FOR SEVERAL TIMES, I called attention to the economists in both government and private sector about giving rosy forecasts about the economy, despite the harsh realities besetting the globe these days.
Finally, Finance Secretary Ralph Recto forecast the economic growth to be below 6 percent this year– despite the good performance in the second quarter, because of the uncertainty over the tariffs imposed by the Trump administration.
“I think the second quarter, for sure will be better than the first but full year expansion is likely to be below 6% amid uncertainty over US tariffs,” Recto told reporters on Wednesday.
Recto said this second-quarter forecast depends on government spending and household consumption, which accounts for over 70% of the economy.
In the first quarter, gross domestic product (GDP) grew by 5.4%, weaker than expected and slower than the 5.9% expansion in the same quarter last year.
For the full year, GDP may grow by around 5.7% to 5.8%, he said.
“Realistically, probably 5.7%, 5.8% for the year. But there’s still a possibility, (but) it depends because there’s a lot of uncertainty — uncertainty with trade policy. There’s no final [tariff rate] yet,” Recto said.
ECO MANAGERS REDUCE GROWTH TARGETS
Economic managers last month lowered the full-year growth target to 5.5%-6.5% from 6%-8% previously, “reflecting a more measured and resilient outlook amid global headwinds.”
Last week, US President Donald J. Trump announced a 20% tariff on most Philippine goods sent to the US, higher than the 17% previously announced in April, Business World recalled.
Philippine trade negotiators are in Washington this week to secure a deal with the US.
President Ferdinand R. Marcos, Jr. to meet with Mr. Trump during his official visit to Washington from July 20 to 22.

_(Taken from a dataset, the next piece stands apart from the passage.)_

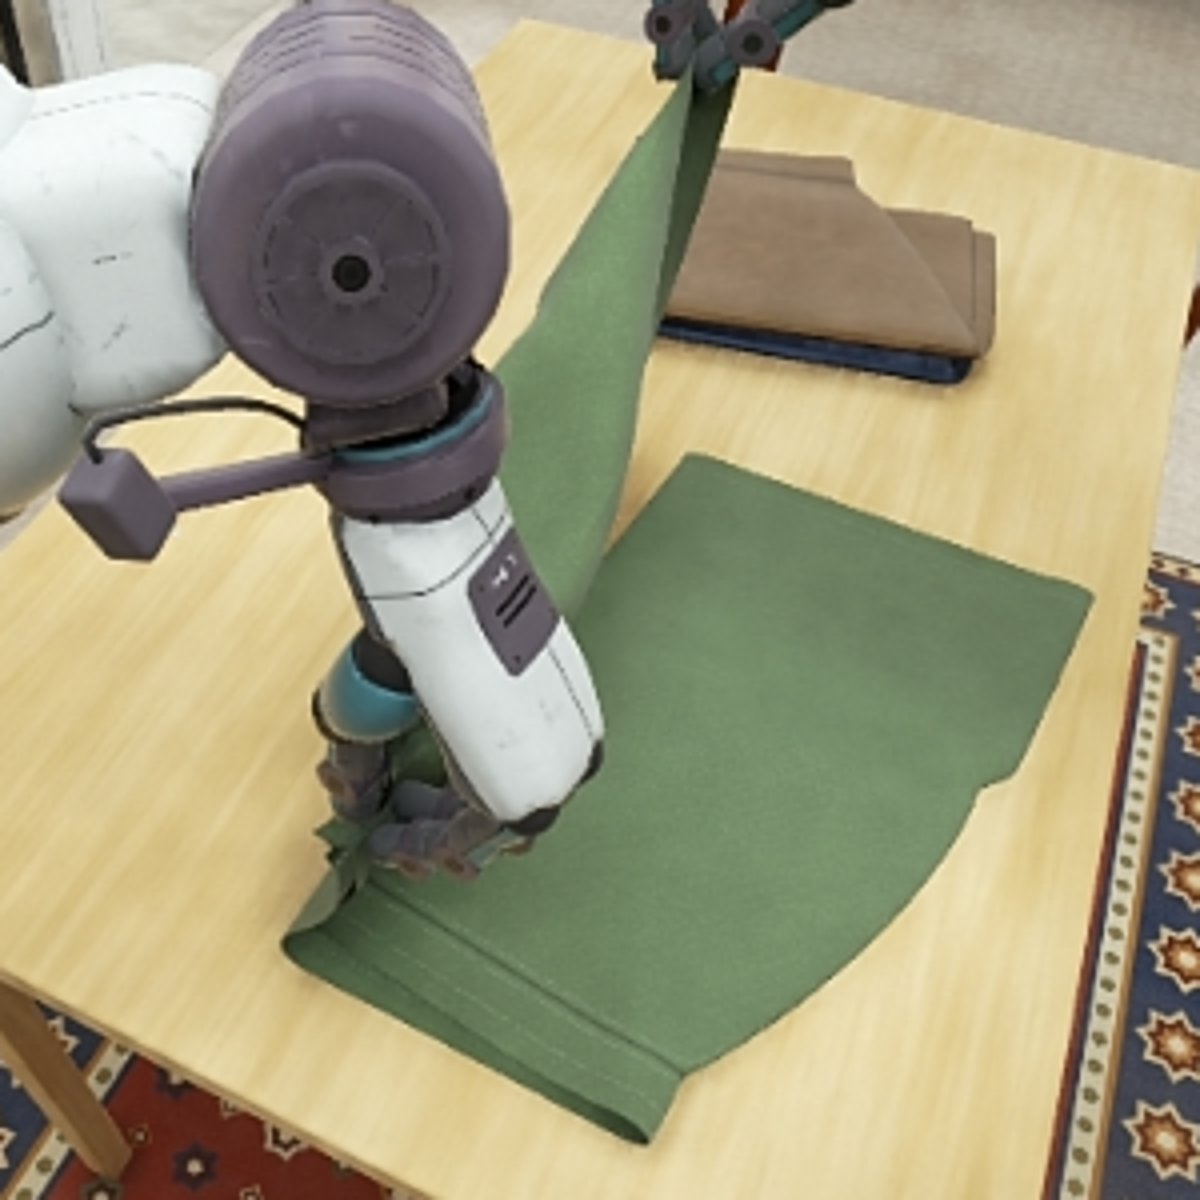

Budget Secretary Amenah F. Pangandaman told Business World she remains confident in meeting the GDP growth target this year on the back of strong domestic demand.
“Our growth momentum is expected to be driven primarily by strong domestic demand, specifically, robust household spending and accelerated government investments in social services and critical infrastructure,” Pangandaman, chair of the Development Budget Coordination Committee, said.
She also noted the resilient labor market and easing inflation will support growth momentum.
Inflation averaged 1.8% in the first six months of the year.
“In addition, lower inflation creates room for the Bangko Sentral ng Pilipinas (BSP) to ease monetary policy, which would help sustain consumption and domestic activity, reinforcing our growth trajectory,” Pangandaman added.
BSP RATE CUTS
The BSP delivered a second straight 25-basis-point (bp) cut at its June 19 meeting, bringing its policy rate to 5.25%.
BSP Governor Eli M. Remolona, Jr. intoned that they could deliver two more cuts this year.
Similarly, DoF Undersecretary and Chief Economist Domini S. Velasquez said it may be difficult for GDP to grow more than 6% this year amid an expected global slowdown due to US tariffs.
She said the US tariffs have slowed international trade and “dragged down all the growth prospects of all the countries, including the Philippines.”
“We do think that the potential of the Philippines is at the minimum 6% growth. But of course, it’s quite difficult, especially now with some of the challenges that we’re seeing,” she told reporters late Tuesday.
INCREASINGLY CHALLENGING
Union Bank of the Philippines, Inc. Chief Economist Ruben Carlo O. Asuncion said it is becoming increasingly challenging for the government to reach 6% growth this year.
“Hitting the 6% midpoint will depend on how strongly domestic demand can offset external risks,” he shared with Business World.
“Domestic demand is expected to remain resilient but cautious in the near term… Growth will be driven by everyday retail channels, but broader consumption recovery may hinge on stronger job creation and improved purchasing power,” he added.
Velasquez said the US tax on remittances would likely impact 12.8% of the Philippines’ total annual remittances.
“In our estimate, when we used the survey of overseas Filipinos, 12.8% say they’re receiving remittances from North and South America,” she said.
US President Donald J. Trump on July 4 signed into law the “One Big Beautiful Bill,” which overhauls tax rates and spending. It imposes a 1% excise tax on cash-based remittances from the US to recipients abroad. The tax will be implemented starting Jan. 1, 2026.
The tax, Velasquez said, would impact around $1.9 billion in remittances from the US in 2026.
“For example, we estimate $36.5 billion in remittances by 2026, and $1.9 billion will be affected and will be taxed 1%,” she added.
In the first five months of the year, cash remittances grew by 3% to $13.77 billion from $13.37 billion in the comparable year-ago period.
The United States was the top source of remittances in the five-month period, accounting for 40.2% of the total.